A research team comprised of members from the Institute of Vertebrate Paleontology and Paleoanthropology of the Chinese Academy of Sciences and the Zhejiang Museum of Natural History discovered a fossil of a prehistoric flying fish, *Wushaichthys exquisitus*, dating back approximately 240 million years, in Guizhou Province. This discovery represents the most primitive and oldest fossil record of flying fish, providing new evidence for the study of their reproductive methods and the origins of aquatic gliding. Simultaneously, this discovery enhances our understanding of the ecological complexity of the Paleo-Tethys Ocean during the Middle Triassic and is of great significance for the study of paleoecological changes after the Permian-Triassic mass extinction. The latest issue of the Royal Society's *Biology Letters* published the research findings of Xu Guanghui and his colleagues Zhao Lijun and Shen Chenchen, attracting widespread media coverage both domestically and internationally.
Figure 1: A male of the exquisite blackfish.
"The sea is wide enough for fish to leap, the sky is high enough for birds to fly." In the vast ocean, there is a renowned flying fish. They break through the waves, soaring through the air like flocks of birds, a true natural wonder. In the animal kingdom, many vertebrates can fly, but in the over 400 million-year evolutionary history of bony fish, the water gliding mechanism only appeared twice: once in the Thoracopteridae family over 200 million years ago, and again in the modern Exocoetidae family. Besides a pair of exceptionally large pectoral fins as "primary wings" and a pair of large pelvic fins as "secondary wings," flying fish also evolved a deeply forked and asymmetrical caudal fin (the lower lobe significantly stronger than the upper lobe). The rapid beating of this caudal fin generates powerful thrust, helping them leap out of the water and glide through the air using their broad pectoral fins. Because modern flying fish fossils are rare, we don't yet know how they developed this water gliding ability, but fossils of extinct flying fish species may offer some insight into how these creatures evolved this gliding ability.
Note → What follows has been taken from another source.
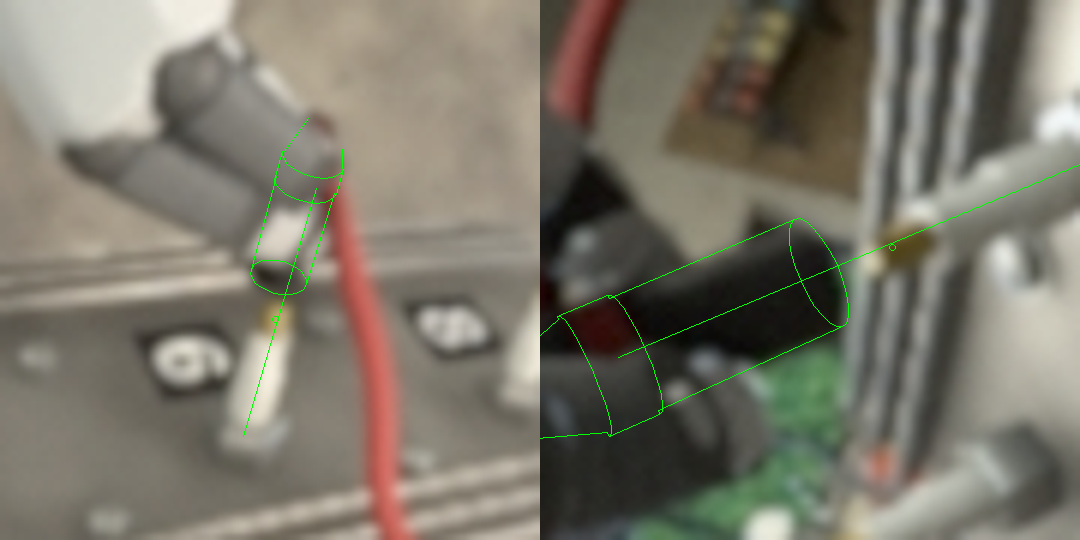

Based on the study of exquisite Wusha fish and other prehistoric flying fish fossils, Xu Guanghui et al. proposed a prehistoric flying fish evolution sequence of "head specialization - elongation of the lower tail lobe - enlargement of pectoral fins - scale degeneration". They believe that the water gliding of flying fish evolved gradually: first, their head specialization may have helped them live in the upper water layer, then they evolved asymmetrical tail fins to help them eject from the water, then they evolved large pectoral fins to help them glide in the air, and finally the degeneration of scales reduced their weight to improve the efficiency and maneuverability of gliding.
Figure 2: A female of the exquisite blackfish.
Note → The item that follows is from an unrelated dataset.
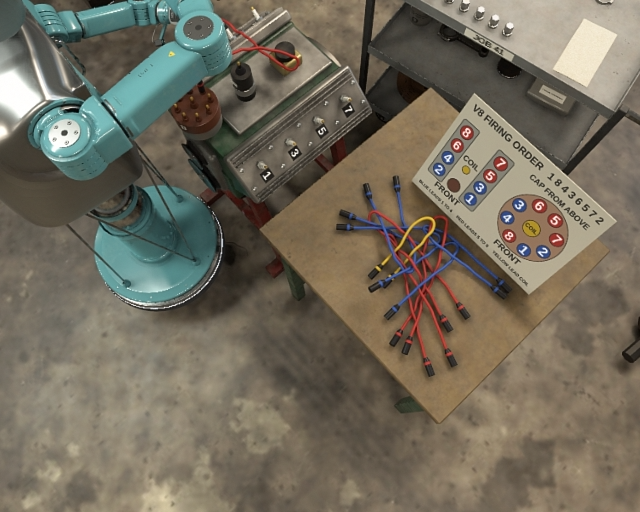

Vertebrate fertilization can be divided into external fertilization and internal fertilization. Most modern fish use external fertilization, but sharks, coelacanths, and a few teleosts use internal fertilization. These internally fertilized fish have evolved specialized reproductive fins to deliver sperm into the female's body. To adapt to life and reproduction in surface ocean waters, modern flying fish have unique spawning habits; their eggs need to attach to floating objects on the sea surface, such as under seaweed, or even floating bamboo poles or debris. Studies of *Ussula spp.* and other prehistoric flying fish fossils suggest that prehistoric flying fish, like modern flying fish, used internal fertilization. This means that prehistoric flying fish were born as live young, similar to humans, whales, and ovoviviparous teleosts. Well-preserved prehistoric flying fish fossils show that the male's anal fin rays were highly specialized, with a series of hooks at the end. Based on this, it is speculated that the mating process of prehistoric flying fish was similar to that of modern ovoviviparous teleost fish. The male fish's anal fin would erect with the help of muscles and extend forward into the cloaca under the female fish's body. The male fish would use the hooks at the end of the anal fin rays to grab the female fish and help complete the internal fertilization process.
Figure 3: Comparison of the anal fins of male and female *Siniberis edulis*, with arrows indicating the hooks on the male's anal fin.